The reports, including a Wall Street Journal op-ed by two professors from Pepperdine University, have revived the long-discredited argument alleging that capital punishment has a deterrent effect on homicide rates. They are certainly not precise or even consistent with each other, claiming that each execution deters anywhere between three and 74 murders.
Nevertheless, the new reports have captured widespread media attention, which in turn has accorded them a degree of unjustified legitimacy in the public arena. Detailed follow-up studies by prominent social scientists have demonstrated that the available data don't -- and because of inherent limitations probably can't -- support the conclusion that capital punishment deters murder.
The first glaring problem is the studies' failure to consider alternate explanations for declining murder rates in recent years. The possible alternatives include, among other things: the increase of life sentences without release, the improved police "clearance" rates for felonies, and the waning of acute drug epidemics such as the crack problem of the early 1990s. Any study that doesn't take into account these obvious factors can't be taken seriously.
Another problem -- inherent to any statistical study of deterrence -- is that the number of executions is small and insufficient to determine with any certainty the effect of executions on homicide rates.
Economist and law professor John Donohue of Yale University, together with economist Justin Wolfers of the University of Pennsylvania, conducted an exhaustive analysis of the datasets used by several deterrence proponents. They reported that, while the evidence pointed more strongly to an increase in homicides following executions, "there exists profound uncertainty" about capital punishment's deterrent or anti-deterrent effect because of the enormous disparity between the number of homicides and the number of executions.
Numerous other studies by distinguished social scientists have reached essentially the same conclusion -- that, like an election poll that samples too few voters, the limited available data render any conclusions meaningless.

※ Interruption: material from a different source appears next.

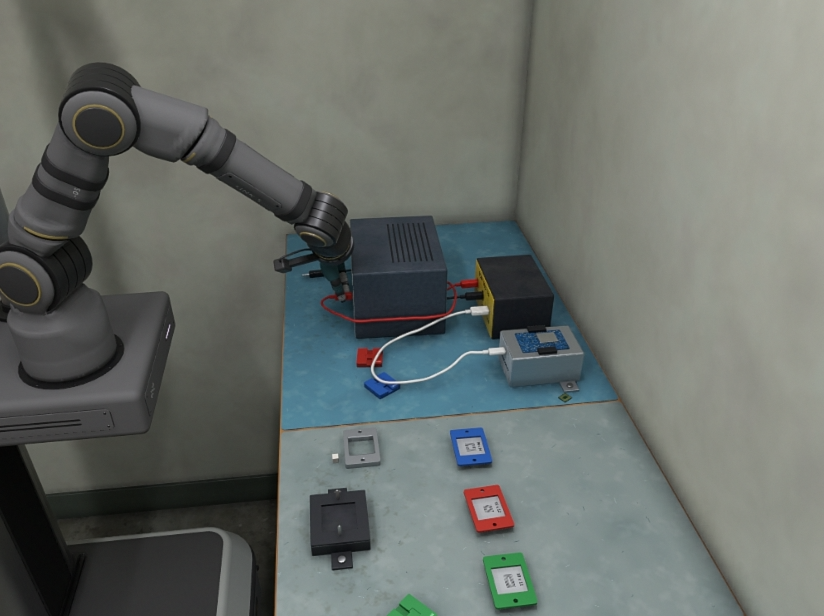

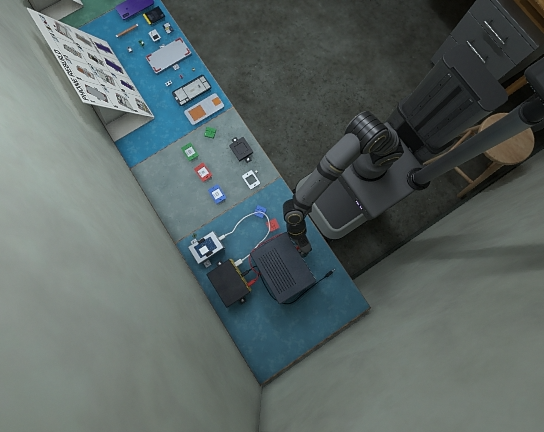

For example, Jeffrey Fagan of Columbia University, along with other experts, examined the data and found that each execution may save 10 lives -- plus or minus 14 lives. In other words, executions may result in deterrence, no deterrence or more homicides -- not exactly a confidence-inspiring result.

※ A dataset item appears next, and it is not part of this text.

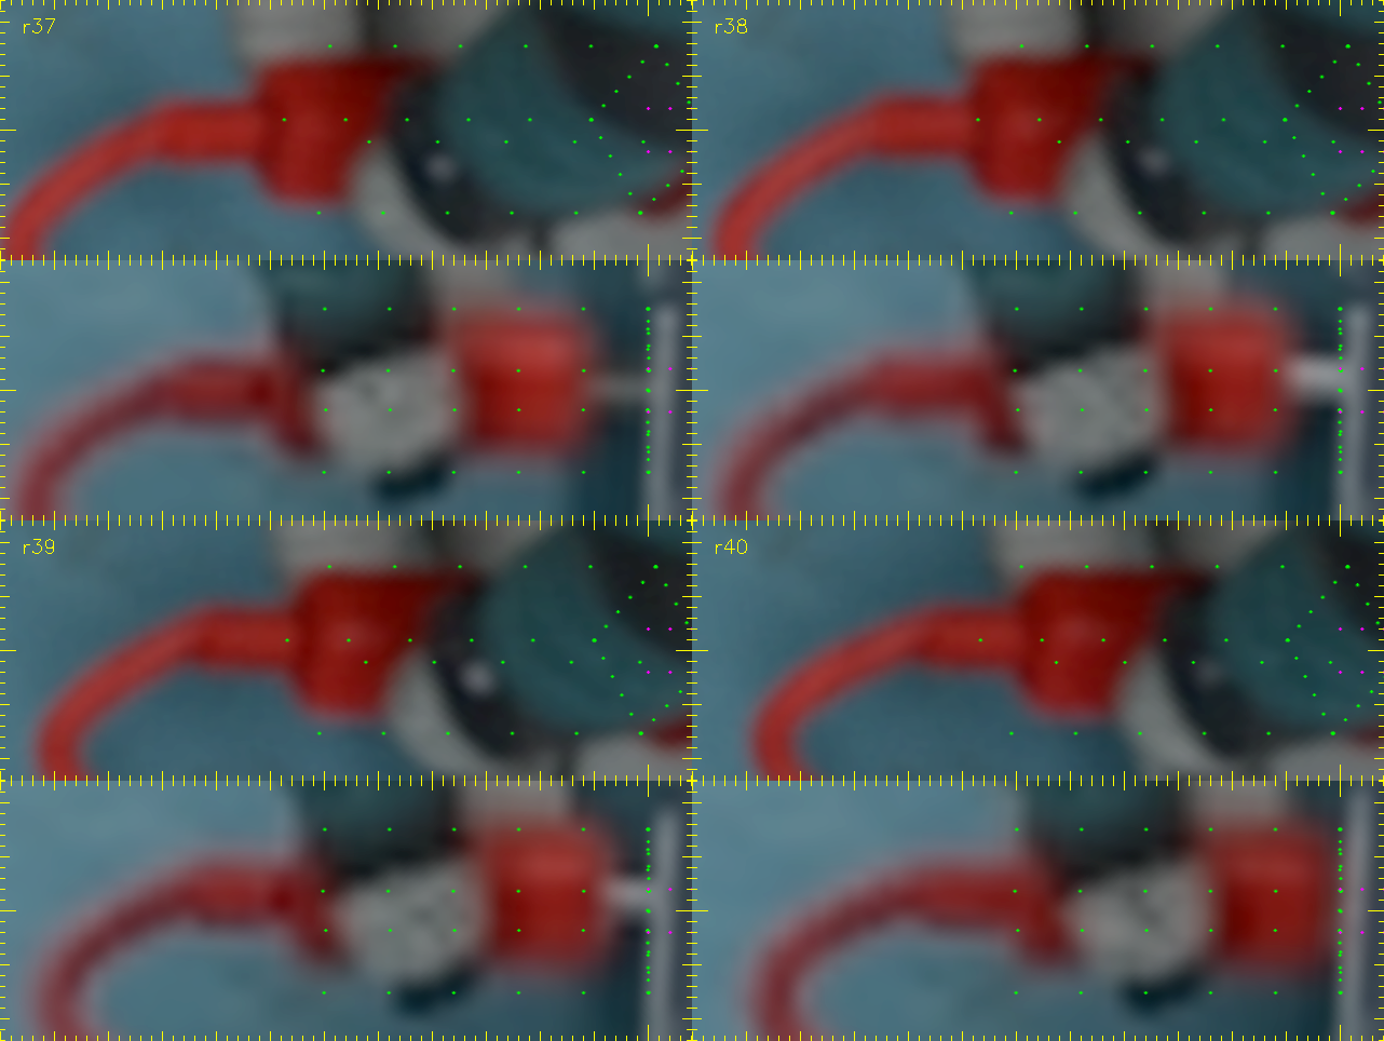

Moreover, the small number of executions makes any conclusions about their influence on homicide rates highly vulnerable to slight changes in the statistical models used. In one of many examples in their analysis, Donohue and Wolfers looked at a deterrence study that had attempted to account for a number of factors that might have influenced execution and homicide rates, including the effect of "partisan influence." This study had concluded that each execution decreases homicides by 18. When Donohue and Wolfers used a slightly different method to account for partisan influence, they found that each execution increases homicides by 18; when they dropped the factor altogether, they found that each execution adds over 50 homicides.
Like the old deterrence studies, the new deterrence studies have been thoroughly debunked -- there is no legitimate or reliable statistical evidence of deterrence. Capital punishment -- the deliberate killing of defenseless human beings -- cannot be statistically, morally or legally defended on the basis that it deters homicides.